Camila Londono receives 2016 U of T Gordon Cressy Student Leadership Award

PhD candidate Camila Londono has been honoured with a 2016 Gordon Cressy Student Leadership Award from the University of Toronto. Named after the former U of T vice-president of development and university relations, the award recognizes students in their graduating year who have made outstanding extra-curricular contributions to their college, faculty, school, or the university as a whole.

Since 2012, Londono, a doctoral candidate in Associate Professor Alison McGuigan‘s Engineering Advanced Health Technologies lab, has served in an executive capacity for the planning and execution of the Institute of Biomaterials & Biomedical Engineering’s (IBBME) annual Scientific Day. She subsequently served as its event chair in 2014 and 2015, and hosted more than 300 students, faculty, hospital partners and staff who shared their latest research endeavors at the Institute’s largest yearly event.

During this time, she was also an executive member of the Biomedical Engineering Students’ Association (BESA) and active representative at meetings of the Graduates Students’ Union and the U of T Engineering Faculty Council.

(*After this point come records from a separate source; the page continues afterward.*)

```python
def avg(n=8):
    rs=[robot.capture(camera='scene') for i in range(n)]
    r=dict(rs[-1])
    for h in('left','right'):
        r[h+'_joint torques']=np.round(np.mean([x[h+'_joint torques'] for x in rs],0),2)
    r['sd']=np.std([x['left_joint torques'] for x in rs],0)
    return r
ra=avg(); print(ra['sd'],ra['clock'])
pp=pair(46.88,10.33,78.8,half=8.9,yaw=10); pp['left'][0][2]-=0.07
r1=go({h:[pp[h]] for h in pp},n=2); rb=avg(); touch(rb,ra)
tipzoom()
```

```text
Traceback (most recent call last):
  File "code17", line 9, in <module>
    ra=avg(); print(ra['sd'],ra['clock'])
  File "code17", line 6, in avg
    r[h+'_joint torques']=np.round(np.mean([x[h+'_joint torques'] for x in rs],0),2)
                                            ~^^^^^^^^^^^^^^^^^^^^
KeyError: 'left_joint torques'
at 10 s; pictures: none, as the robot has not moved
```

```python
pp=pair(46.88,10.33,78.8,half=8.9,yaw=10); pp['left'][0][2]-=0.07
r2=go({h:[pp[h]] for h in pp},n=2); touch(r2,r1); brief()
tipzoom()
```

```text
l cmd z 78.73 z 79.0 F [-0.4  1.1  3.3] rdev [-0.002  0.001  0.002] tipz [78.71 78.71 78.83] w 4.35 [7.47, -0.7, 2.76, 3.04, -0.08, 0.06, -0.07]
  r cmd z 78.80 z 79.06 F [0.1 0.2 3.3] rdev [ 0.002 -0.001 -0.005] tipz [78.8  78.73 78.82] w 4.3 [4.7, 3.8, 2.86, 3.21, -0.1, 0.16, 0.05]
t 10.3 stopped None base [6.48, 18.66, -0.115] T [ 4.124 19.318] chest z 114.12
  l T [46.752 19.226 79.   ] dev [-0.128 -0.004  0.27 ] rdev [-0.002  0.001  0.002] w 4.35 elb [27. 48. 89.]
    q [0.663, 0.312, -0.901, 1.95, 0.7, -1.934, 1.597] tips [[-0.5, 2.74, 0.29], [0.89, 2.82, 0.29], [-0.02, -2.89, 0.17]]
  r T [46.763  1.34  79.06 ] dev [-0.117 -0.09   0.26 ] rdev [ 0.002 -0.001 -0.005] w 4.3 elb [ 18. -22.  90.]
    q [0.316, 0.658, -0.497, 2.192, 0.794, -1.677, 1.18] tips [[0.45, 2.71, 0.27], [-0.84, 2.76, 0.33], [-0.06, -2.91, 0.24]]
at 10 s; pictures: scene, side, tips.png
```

She rewrote the BESA constitution and coordinated the election of student representatives to the association during its transition periods.

Hosted by U of T President Meric Gertler, Londono was among 15 recipients from the Faculty of Applied Science & Engineering and more than 200 students across the University awarded at a ceremony held in Convocation Hall on April 20.

“The outstanding leadership co- and extra-curricular contributions of our Cressy Award winners have enriched and strengthened U of T Engineering, the University and the larger community,” Dean Cristina Amon said. “I am confident that the competencies and experiences they have gained through these activities will uniquely position them to become global engineering leaders in their lives beyond graduation. I extend my warmest congratulations to each of them, on behalf of the entire Faculty.”